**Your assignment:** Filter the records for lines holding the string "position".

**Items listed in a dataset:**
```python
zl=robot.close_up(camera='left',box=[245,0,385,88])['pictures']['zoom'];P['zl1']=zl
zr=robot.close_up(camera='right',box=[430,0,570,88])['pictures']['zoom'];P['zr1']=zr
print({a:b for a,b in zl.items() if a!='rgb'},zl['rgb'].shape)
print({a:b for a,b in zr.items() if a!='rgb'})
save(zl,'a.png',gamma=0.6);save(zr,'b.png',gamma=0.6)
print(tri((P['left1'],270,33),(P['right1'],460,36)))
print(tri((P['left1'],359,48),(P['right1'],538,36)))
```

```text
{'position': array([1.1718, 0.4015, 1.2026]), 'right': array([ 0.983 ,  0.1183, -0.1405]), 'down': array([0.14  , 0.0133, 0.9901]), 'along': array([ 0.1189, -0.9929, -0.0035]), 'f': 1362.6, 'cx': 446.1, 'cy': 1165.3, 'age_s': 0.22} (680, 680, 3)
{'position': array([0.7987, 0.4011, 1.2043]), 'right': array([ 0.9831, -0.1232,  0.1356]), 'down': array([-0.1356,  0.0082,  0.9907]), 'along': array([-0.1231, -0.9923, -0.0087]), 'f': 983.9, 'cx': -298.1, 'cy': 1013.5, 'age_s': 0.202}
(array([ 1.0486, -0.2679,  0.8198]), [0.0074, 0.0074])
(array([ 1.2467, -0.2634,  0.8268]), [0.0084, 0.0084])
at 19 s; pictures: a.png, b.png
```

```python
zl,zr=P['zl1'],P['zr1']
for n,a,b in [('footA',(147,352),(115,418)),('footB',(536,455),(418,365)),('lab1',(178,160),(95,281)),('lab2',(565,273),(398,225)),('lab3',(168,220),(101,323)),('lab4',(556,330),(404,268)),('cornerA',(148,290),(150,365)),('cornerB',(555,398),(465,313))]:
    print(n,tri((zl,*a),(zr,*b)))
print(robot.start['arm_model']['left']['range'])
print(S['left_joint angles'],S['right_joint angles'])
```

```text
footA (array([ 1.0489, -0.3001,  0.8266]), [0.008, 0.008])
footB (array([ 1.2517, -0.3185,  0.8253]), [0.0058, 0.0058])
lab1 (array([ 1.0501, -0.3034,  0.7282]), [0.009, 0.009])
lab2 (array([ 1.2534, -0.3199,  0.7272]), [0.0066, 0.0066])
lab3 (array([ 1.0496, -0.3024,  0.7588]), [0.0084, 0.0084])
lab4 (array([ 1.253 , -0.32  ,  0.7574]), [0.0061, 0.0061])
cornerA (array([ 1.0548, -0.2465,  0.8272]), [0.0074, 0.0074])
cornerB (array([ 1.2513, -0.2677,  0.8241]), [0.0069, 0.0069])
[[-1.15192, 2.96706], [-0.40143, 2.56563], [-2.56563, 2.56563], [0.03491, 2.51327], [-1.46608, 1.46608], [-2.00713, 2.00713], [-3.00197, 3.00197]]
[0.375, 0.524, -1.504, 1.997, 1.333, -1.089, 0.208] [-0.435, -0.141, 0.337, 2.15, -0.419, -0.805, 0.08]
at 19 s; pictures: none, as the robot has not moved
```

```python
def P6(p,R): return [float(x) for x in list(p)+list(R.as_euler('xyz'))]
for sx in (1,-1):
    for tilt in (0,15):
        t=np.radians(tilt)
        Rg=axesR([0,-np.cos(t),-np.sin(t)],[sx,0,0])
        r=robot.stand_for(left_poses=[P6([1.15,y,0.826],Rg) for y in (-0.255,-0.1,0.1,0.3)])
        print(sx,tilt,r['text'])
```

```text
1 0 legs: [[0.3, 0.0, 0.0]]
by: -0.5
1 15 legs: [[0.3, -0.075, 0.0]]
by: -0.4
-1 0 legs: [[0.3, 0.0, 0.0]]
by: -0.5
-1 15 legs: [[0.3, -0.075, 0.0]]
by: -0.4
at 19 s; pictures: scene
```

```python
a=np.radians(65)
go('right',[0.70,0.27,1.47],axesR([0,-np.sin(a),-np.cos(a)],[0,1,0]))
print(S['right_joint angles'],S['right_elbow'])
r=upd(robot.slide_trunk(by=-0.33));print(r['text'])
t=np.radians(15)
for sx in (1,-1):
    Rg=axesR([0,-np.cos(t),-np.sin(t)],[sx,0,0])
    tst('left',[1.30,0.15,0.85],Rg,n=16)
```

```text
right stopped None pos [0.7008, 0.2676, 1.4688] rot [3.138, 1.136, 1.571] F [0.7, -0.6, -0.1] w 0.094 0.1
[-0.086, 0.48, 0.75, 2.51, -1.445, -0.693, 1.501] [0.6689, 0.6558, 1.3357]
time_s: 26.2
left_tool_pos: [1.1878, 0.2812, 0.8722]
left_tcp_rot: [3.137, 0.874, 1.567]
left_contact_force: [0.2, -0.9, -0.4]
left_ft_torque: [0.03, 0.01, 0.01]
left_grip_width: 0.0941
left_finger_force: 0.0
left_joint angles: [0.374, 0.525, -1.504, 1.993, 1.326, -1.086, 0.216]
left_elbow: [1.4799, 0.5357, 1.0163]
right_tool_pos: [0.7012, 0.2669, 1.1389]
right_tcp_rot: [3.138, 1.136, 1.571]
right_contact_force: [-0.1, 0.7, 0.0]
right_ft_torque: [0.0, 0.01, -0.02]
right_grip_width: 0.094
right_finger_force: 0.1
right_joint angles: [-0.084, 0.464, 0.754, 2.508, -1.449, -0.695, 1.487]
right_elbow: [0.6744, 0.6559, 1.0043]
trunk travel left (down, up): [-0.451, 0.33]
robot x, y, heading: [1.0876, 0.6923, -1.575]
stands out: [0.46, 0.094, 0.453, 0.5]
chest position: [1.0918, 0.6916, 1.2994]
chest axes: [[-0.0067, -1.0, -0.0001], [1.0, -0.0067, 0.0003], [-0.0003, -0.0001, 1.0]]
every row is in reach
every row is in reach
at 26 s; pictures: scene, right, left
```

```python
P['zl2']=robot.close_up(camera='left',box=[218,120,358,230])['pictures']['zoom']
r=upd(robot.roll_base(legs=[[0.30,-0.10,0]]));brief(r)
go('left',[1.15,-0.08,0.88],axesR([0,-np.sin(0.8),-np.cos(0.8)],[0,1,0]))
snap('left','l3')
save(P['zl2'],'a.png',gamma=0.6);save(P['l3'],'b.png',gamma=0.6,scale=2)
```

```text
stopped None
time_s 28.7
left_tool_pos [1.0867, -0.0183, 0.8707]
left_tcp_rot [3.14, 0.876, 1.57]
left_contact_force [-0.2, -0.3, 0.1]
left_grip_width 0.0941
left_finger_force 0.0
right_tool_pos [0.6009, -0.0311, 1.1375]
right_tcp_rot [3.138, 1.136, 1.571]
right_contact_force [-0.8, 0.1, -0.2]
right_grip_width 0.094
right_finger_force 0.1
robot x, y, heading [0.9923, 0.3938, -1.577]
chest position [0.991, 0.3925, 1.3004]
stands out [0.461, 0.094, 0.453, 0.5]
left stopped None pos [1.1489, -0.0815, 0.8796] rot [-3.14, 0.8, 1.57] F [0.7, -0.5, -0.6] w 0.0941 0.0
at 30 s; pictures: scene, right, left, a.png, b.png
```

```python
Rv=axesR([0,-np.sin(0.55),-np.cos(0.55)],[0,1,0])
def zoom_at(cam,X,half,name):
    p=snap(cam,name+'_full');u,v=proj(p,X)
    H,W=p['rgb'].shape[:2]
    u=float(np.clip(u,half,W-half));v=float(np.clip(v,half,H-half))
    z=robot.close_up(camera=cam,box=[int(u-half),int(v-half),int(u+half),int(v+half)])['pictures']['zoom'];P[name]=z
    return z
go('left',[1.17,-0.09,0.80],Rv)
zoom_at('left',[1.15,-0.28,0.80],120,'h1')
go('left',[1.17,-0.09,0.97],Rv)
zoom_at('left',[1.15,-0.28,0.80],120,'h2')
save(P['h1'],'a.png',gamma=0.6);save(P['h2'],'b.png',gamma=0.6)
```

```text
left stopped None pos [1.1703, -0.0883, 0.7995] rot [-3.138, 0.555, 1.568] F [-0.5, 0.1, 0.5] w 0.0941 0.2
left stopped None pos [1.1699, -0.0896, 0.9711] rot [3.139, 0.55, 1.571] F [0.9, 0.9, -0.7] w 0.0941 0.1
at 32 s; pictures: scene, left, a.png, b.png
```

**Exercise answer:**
{'position': array([1.1718, 0.4015, 1.2026]), 'right': array([ 0.983 ,  0.1183, -0.1405]), 'down': array([0.14  , 0.0133, 0.9901]), 'along': array([ 0.1189, -0.9929, -0.0035]), 'f': 1362.6, 'cx': 446.1, 'cy': 1165.3, 'age_s': 0.22} (680, 680, 3)
{'position': array([0.7987, 0.4011, 1.2043]), 'right': array([ 0.9831, -0.1232,  0.1356]), 'down': array([-0.1356,  0.0082,  0.9907]), 'along': array([-0.1231, -0.9923, -0.0087]), 'f': 983.9, 'cx': -298.1, 'cy': 1013.5, 'age_s': 0.202}
chest position: [1.0918, 0.6916, 1.2994]
chest position [0.991, 0.3925, 1.3004]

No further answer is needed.